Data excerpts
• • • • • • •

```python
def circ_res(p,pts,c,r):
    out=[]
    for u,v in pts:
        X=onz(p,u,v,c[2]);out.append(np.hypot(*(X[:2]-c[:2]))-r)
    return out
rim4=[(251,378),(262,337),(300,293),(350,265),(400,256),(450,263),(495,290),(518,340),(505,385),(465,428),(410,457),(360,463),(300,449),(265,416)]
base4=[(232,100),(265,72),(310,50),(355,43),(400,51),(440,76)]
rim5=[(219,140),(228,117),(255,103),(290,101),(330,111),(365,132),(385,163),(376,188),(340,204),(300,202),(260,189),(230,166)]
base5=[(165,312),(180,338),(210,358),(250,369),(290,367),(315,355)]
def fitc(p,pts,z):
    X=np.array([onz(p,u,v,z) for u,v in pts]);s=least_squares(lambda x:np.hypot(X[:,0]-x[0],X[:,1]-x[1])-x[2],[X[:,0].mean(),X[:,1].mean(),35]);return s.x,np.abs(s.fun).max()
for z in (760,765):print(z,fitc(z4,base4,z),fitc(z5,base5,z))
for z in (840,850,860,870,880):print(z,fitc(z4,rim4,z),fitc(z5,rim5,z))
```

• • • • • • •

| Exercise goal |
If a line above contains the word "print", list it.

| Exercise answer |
for z in (760,765):print(z,fitc(z4,base4,z),fitc(z5,base5,z))
for z in (840,850,860,870,880):print(z,fitc(z4,rim4,z),fitc(z5,rim5,z))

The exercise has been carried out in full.